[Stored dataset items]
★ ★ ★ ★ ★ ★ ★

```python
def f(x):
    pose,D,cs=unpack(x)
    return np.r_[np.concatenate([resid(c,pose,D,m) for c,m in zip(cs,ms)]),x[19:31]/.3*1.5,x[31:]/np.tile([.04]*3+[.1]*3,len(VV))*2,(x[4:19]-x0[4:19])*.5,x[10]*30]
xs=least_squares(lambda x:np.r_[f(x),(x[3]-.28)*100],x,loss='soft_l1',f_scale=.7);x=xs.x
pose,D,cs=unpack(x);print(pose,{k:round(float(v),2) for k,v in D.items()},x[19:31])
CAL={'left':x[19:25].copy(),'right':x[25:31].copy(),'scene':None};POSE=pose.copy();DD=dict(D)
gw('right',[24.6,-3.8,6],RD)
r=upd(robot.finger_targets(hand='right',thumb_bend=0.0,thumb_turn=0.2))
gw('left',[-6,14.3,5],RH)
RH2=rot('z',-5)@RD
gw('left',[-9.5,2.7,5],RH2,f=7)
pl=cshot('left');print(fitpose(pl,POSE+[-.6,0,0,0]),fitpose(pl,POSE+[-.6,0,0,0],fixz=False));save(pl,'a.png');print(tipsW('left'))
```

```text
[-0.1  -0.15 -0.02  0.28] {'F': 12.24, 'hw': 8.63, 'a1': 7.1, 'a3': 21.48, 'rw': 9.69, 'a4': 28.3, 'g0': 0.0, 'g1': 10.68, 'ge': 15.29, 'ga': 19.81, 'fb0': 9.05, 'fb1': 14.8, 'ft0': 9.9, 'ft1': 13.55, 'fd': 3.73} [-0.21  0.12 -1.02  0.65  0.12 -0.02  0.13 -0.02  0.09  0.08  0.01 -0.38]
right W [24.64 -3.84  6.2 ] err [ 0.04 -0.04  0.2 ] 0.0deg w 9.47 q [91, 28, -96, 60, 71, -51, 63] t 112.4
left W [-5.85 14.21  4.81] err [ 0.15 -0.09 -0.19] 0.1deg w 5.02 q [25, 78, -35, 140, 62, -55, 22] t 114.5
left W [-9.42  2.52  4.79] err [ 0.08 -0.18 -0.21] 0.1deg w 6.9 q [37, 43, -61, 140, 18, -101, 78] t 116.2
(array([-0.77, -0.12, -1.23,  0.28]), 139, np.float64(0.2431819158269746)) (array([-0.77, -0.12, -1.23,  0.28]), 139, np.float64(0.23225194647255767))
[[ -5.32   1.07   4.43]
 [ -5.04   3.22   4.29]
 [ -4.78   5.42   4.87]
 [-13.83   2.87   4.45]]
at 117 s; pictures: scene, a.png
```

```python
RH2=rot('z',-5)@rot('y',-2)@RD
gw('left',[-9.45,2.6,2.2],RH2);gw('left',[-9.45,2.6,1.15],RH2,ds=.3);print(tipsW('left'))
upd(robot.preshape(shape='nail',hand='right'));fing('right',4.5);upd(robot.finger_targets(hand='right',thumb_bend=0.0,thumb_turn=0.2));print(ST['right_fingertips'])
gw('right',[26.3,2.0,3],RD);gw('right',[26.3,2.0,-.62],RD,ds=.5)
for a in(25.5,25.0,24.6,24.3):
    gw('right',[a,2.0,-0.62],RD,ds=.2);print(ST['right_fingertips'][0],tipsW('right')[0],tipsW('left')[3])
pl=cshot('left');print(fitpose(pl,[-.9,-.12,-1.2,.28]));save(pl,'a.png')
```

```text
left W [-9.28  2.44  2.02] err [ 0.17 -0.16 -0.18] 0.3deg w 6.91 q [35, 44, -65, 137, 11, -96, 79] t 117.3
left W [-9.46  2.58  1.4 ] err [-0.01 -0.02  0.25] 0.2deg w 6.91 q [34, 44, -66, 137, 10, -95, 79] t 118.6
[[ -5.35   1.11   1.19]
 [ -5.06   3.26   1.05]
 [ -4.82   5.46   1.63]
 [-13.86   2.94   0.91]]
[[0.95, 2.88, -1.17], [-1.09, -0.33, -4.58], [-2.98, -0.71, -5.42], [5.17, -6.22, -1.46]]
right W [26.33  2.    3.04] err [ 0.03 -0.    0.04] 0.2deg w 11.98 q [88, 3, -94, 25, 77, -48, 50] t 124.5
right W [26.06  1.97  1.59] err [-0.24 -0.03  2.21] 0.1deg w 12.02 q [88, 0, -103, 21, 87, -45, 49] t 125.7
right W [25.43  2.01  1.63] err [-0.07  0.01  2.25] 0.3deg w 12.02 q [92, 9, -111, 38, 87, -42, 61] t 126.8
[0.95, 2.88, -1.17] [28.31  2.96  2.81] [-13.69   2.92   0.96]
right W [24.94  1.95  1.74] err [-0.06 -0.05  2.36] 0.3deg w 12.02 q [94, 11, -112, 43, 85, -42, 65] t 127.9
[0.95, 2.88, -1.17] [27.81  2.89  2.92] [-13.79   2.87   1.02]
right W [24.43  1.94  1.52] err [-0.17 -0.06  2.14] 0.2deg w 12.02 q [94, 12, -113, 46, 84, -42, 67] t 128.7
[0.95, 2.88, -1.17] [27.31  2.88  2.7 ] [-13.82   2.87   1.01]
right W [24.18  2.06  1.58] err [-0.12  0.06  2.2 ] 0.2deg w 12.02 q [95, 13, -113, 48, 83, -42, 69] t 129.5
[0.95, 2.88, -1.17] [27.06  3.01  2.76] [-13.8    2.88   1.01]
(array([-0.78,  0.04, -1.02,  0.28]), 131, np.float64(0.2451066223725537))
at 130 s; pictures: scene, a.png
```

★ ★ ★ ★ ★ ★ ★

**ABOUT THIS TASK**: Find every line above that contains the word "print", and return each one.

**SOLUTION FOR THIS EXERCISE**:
pose,D,cs=unpack(x);print(pose,{k:round(float(v),2) for k,v in D.items()},x[19:31])
pl=cshot('left');print(fitpose(pl,POSE+[-.6,0,0,0]),fitpose(pl,POSE+[-.6,0,0,0],fixz=False));save(pl,'a.png');print(tipsW('left'))
gw('left',[-9.45,2.6,2.2],RH2);gw('left',[-9.45,2.6,1.15],RH2,ds=.3);print(tipsW('left'))
upd(robot.preshape(shape='nail',hand='right'));fing('right',4.5);upd(robot.finger_targets(hand='right',thumb_bend=0.0,thumb_turn=0.2));print(ST['right_fingertips'])
    gw('right',[a,2.0,-0.62],RD,ds=.2);print(ST['right_fingertips'][0],tipsW('right')[0],tipsW('left')[3])
pl=cshot('left');print(fitpose(pl,[-.9,-.12,-1.2,.28]));save(pl,'a.png')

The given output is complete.